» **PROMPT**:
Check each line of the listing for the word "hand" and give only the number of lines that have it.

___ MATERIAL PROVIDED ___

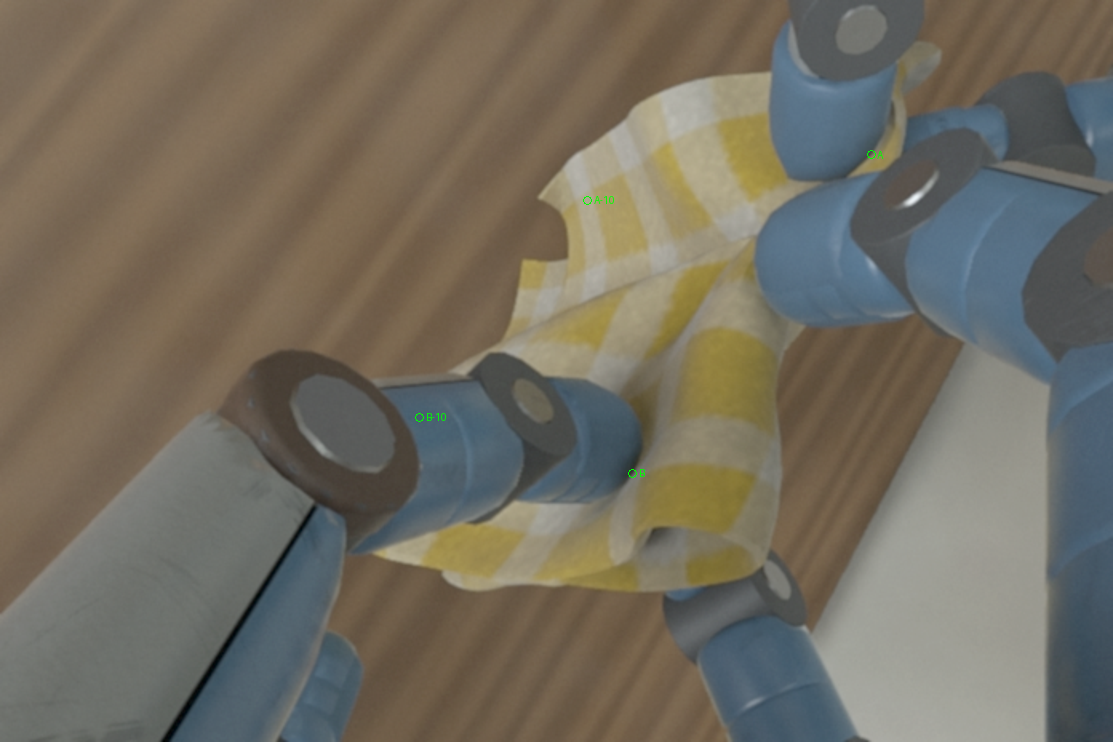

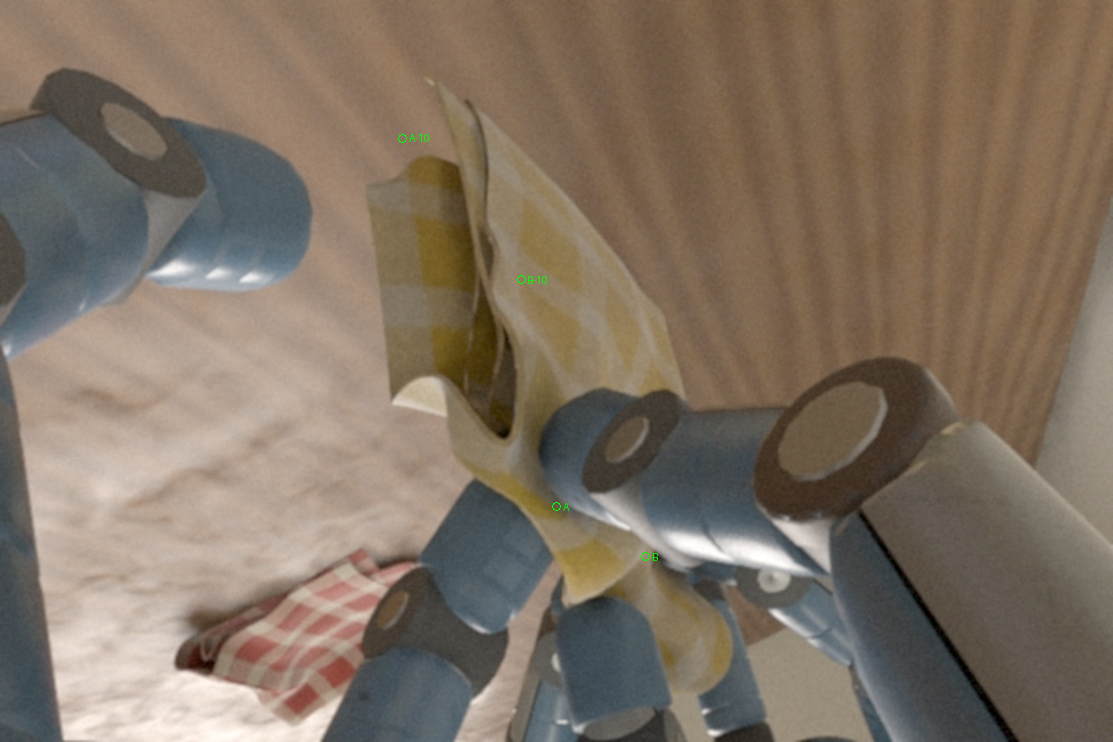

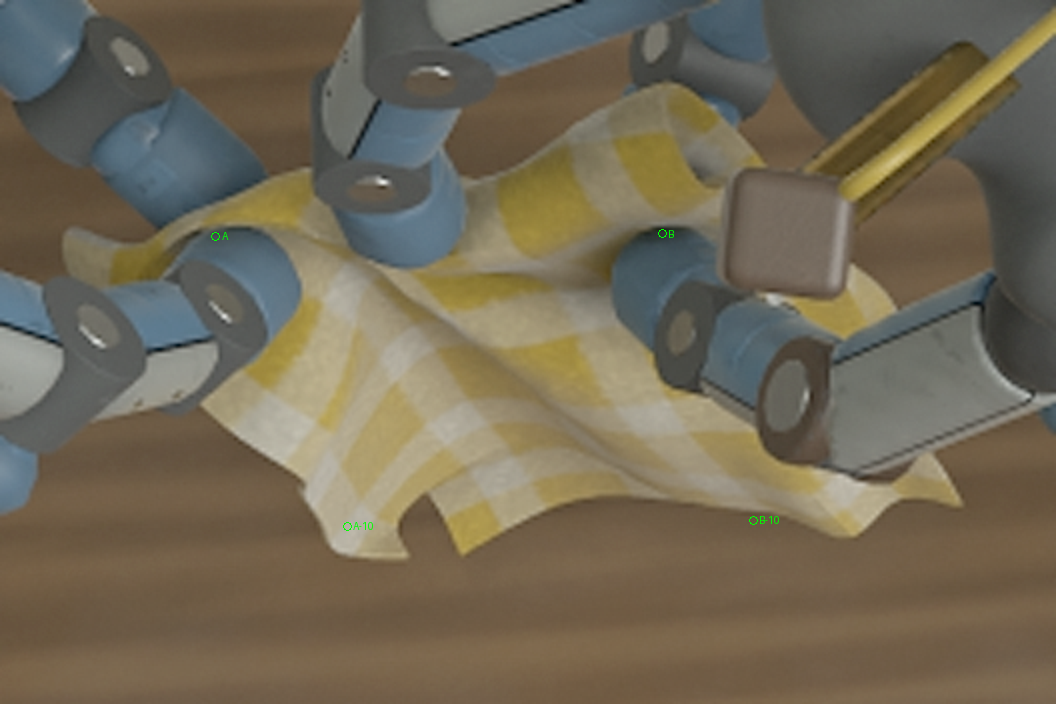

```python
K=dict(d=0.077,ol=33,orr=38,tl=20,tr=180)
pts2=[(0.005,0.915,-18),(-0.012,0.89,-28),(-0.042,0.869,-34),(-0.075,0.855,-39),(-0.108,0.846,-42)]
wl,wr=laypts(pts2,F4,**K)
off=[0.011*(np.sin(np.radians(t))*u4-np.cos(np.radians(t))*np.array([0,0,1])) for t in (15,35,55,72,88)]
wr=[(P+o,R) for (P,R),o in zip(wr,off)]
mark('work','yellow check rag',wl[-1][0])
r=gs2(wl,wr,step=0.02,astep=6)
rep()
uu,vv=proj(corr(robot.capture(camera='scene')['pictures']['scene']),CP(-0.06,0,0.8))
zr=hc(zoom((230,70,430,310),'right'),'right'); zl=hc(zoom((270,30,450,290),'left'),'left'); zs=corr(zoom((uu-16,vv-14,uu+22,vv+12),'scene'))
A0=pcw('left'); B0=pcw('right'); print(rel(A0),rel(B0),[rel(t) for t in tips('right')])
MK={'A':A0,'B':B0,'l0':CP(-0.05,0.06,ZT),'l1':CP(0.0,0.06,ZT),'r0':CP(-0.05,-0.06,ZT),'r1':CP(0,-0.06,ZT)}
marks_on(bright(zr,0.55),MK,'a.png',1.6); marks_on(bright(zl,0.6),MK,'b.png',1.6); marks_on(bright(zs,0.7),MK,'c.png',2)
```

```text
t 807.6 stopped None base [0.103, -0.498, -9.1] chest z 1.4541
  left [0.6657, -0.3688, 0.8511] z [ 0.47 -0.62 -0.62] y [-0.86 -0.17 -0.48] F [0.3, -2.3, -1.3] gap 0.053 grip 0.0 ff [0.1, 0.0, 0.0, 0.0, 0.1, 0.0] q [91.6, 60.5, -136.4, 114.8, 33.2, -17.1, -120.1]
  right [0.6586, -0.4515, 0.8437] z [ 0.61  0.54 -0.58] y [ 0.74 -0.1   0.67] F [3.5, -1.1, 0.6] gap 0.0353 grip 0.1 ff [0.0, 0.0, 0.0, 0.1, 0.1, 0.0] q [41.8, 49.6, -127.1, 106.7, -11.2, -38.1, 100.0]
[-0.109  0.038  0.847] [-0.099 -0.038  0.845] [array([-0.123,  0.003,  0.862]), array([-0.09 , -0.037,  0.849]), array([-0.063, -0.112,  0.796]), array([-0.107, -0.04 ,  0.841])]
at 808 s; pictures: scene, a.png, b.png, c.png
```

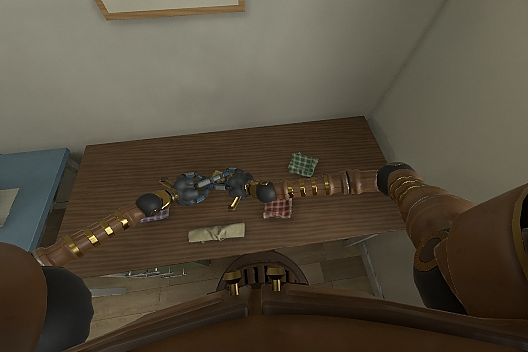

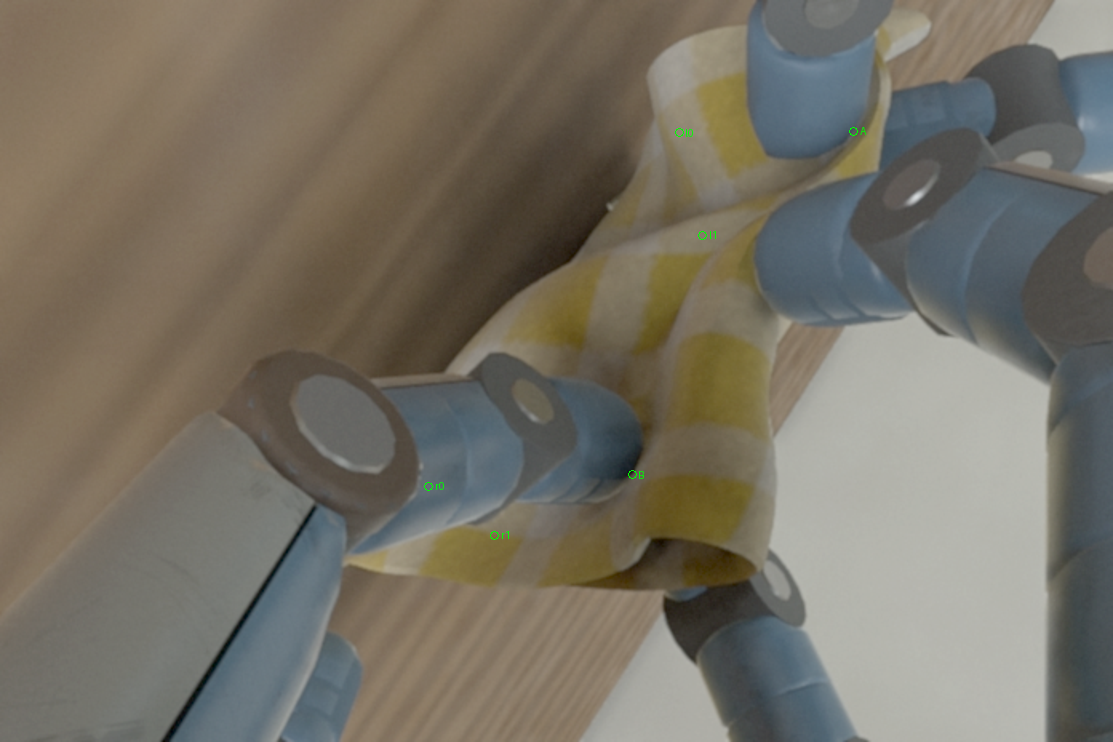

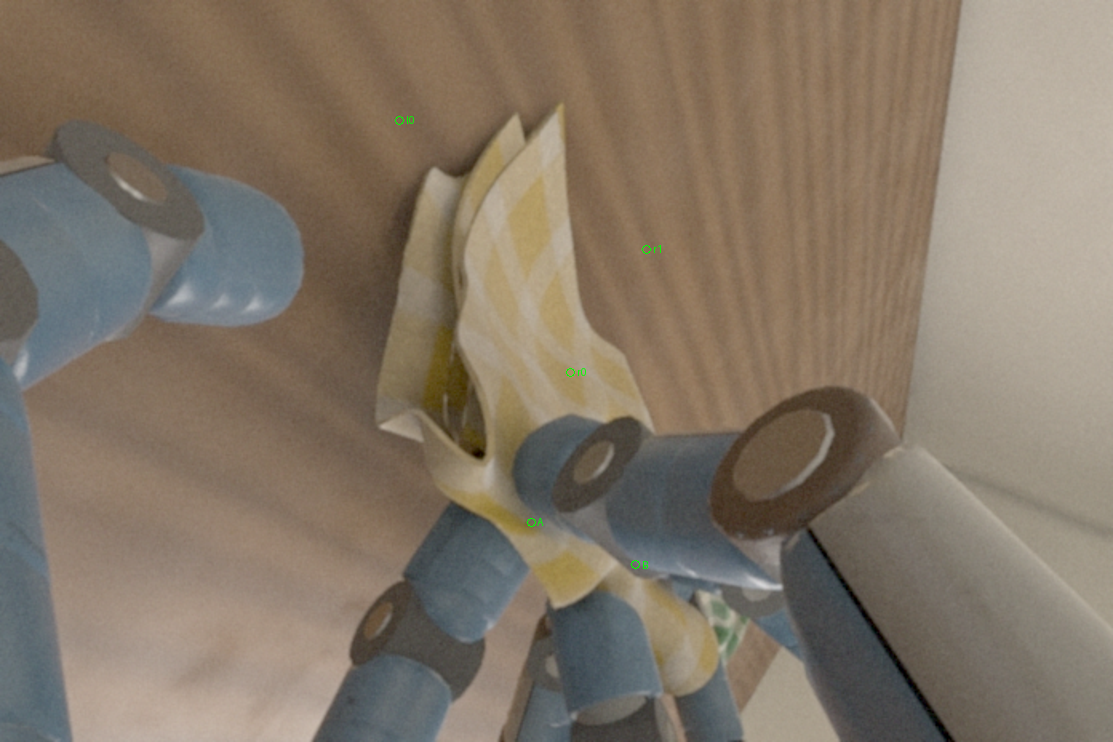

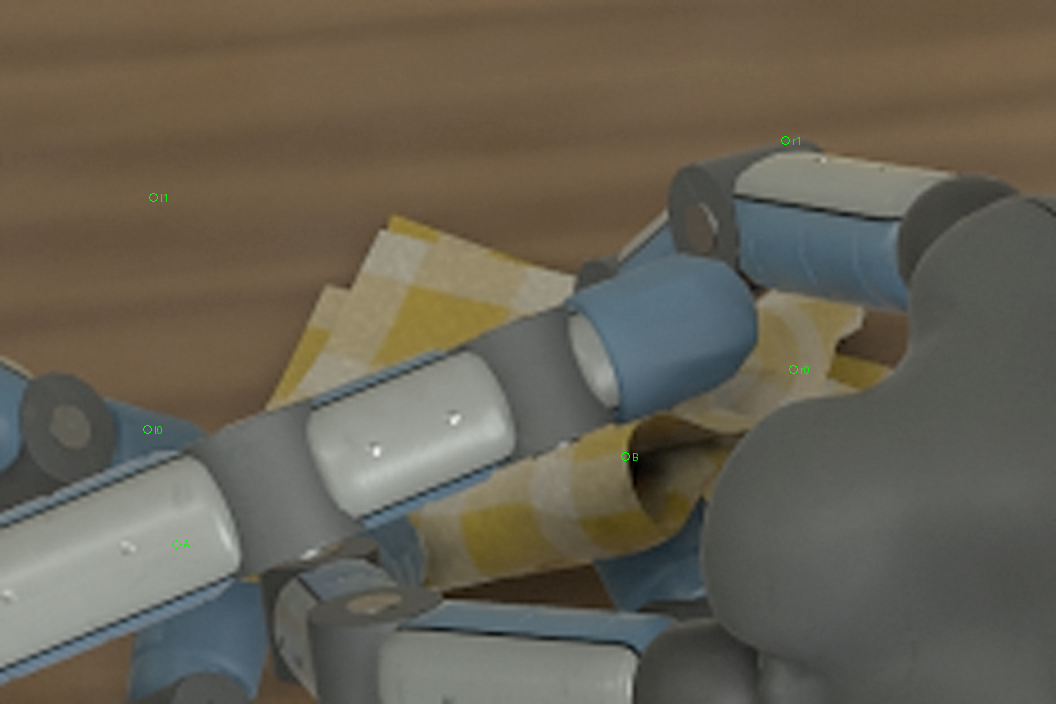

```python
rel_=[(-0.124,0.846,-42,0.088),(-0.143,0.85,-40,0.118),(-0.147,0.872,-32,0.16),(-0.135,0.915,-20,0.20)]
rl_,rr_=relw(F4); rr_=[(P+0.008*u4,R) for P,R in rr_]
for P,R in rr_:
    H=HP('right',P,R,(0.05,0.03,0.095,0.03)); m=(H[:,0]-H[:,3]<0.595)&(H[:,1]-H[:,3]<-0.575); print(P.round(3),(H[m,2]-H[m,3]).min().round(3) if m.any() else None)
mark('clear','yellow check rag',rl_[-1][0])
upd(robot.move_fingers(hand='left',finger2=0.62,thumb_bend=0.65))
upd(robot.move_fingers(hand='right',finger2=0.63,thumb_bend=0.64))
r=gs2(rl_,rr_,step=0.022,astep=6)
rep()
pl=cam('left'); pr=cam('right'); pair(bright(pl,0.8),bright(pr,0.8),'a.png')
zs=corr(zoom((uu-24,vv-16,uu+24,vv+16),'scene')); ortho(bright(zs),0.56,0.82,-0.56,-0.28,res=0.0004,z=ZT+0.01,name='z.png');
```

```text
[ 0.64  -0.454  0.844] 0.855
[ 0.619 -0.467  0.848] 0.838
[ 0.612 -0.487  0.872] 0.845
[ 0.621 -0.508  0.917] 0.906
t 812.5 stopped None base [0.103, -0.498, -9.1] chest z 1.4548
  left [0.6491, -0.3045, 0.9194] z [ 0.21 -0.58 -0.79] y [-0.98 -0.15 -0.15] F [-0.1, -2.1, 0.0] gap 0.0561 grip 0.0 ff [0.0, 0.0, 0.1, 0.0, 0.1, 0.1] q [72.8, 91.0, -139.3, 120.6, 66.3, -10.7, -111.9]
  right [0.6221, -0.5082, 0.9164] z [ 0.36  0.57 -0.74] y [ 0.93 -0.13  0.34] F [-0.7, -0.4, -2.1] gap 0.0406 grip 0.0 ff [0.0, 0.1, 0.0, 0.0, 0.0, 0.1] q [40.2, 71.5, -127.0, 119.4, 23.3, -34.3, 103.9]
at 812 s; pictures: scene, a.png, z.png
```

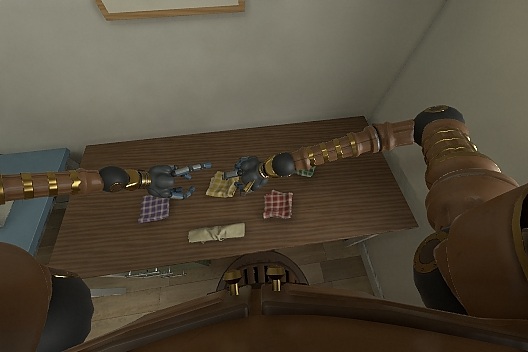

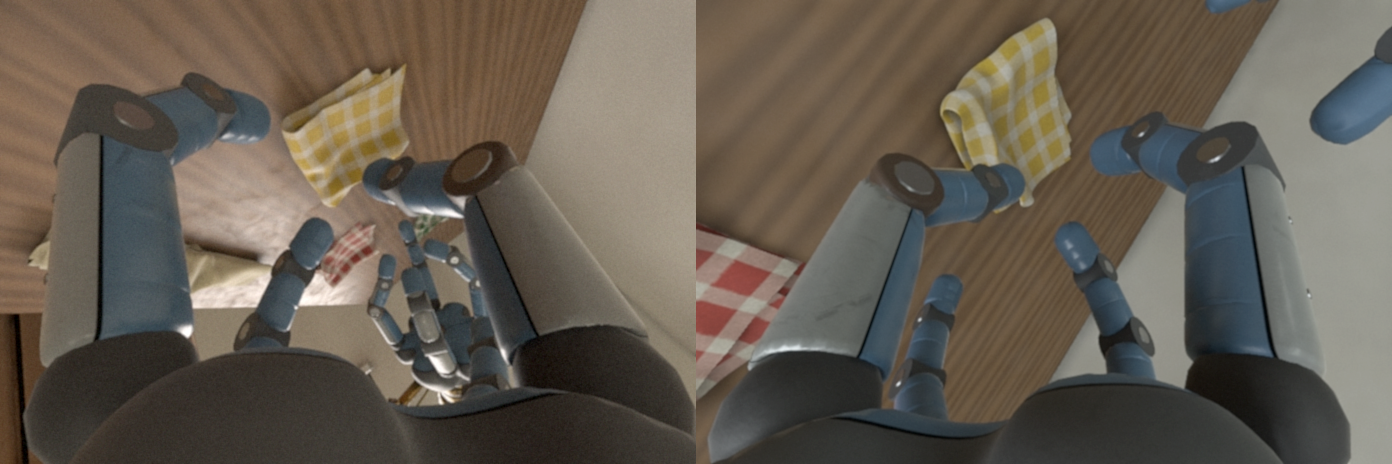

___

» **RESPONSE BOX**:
2